Je repère sa voix et finis par saisir son col. Ensemble, nous essayons d’avancer, mais les quintes de toux nous ralentissent. L’air dans le tunnel est un véritable poison, un mélange de californium, de poussière et de métaux divers. Chaque mouvement est un combat. Mon corps lutte pour ne pas s’effondrer, mes muscles tétanisés par l’oxygène raréfié. Une brûlure intense ronge ma poitrine, tandis que mes poumons peinent désespérément à se remplir. Vidés de leur énergie, mes membres s’alourdissent à chaque pas, mais je m’oblige à garder Guitry près de moi, malgré ses mouvements désordonnés.
Après une dizaine de minutes à lutter pour notre survie, une faible lumière perce à travers la fumée toxique. Ces rayons, fragiles mais rassurants, semblent provenir d'une sortie de fortune, en haut d’un escalier.
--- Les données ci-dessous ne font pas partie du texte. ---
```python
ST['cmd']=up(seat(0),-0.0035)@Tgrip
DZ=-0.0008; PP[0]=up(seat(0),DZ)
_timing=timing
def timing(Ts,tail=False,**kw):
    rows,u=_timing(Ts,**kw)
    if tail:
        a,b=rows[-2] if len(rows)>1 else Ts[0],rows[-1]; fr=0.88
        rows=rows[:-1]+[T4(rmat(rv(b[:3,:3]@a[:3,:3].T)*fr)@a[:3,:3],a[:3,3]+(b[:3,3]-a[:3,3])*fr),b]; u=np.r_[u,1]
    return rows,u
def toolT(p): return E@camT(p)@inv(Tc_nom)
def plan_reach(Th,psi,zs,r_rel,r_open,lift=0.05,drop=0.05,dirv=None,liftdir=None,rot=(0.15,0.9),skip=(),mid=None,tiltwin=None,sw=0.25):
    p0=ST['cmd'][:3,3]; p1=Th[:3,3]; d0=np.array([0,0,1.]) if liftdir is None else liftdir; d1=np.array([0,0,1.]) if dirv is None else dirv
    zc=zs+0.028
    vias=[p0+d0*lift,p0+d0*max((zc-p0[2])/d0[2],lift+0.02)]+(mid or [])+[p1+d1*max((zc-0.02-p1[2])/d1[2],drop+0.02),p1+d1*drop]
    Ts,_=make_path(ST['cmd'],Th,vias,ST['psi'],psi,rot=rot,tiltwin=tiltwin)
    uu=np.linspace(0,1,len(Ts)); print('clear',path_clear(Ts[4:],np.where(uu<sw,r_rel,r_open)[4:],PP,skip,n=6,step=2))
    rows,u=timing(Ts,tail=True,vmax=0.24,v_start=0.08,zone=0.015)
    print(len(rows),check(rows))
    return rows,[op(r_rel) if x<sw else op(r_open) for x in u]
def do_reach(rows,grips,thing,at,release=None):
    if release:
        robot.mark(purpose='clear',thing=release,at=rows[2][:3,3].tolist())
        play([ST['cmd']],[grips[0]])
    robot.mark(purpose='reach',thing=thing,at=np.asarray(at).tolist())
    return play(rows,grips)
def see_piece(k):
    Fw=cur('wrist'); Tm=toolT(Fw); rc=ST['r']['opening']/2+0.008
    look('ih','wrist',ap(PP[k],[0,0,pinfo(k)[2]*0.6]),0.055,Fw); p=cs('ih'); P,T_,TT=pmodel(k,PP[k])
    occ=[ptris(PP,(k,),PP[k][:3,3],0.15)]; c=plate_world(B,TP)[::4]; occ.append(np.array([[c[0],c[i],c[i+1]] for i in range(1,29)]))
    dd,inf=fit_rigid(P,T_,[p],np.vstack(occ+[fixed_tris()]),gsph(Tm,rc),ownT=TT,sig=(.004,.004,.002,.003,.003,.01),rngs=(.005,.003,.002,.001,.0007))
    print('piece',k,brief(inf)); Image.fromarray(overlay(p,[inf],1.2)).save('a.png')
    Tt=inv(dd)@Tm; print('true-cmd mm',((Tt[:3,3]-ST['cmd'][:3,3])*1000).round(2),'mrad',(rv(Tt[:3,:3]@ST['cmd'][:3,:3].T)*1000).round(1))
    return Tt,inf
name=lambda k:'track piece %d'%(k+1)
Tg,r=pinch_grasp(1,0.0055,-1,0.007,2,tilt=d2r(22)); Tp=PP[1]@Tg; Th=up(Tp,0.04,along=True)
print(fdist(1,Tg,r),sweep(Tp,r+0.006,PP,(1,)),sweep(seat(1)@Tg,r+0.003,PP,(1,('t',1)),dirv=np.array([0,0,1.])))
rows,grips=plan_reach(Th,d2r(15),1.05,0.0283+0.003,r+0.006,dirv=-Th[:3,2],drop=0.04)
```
— Là ! La sortie ! toussote-t-il.
Portés par un ultime espoir de survie, nous gravissons péniblement les marches, nos corps poussés au-delà de leurs limites. Chaque pas nous rapproche de l’air libre, le seul remède pour purger cette pourriture qui ronge nos poumons et nous débarrasser de la fumée funeste tapissant nos bronches.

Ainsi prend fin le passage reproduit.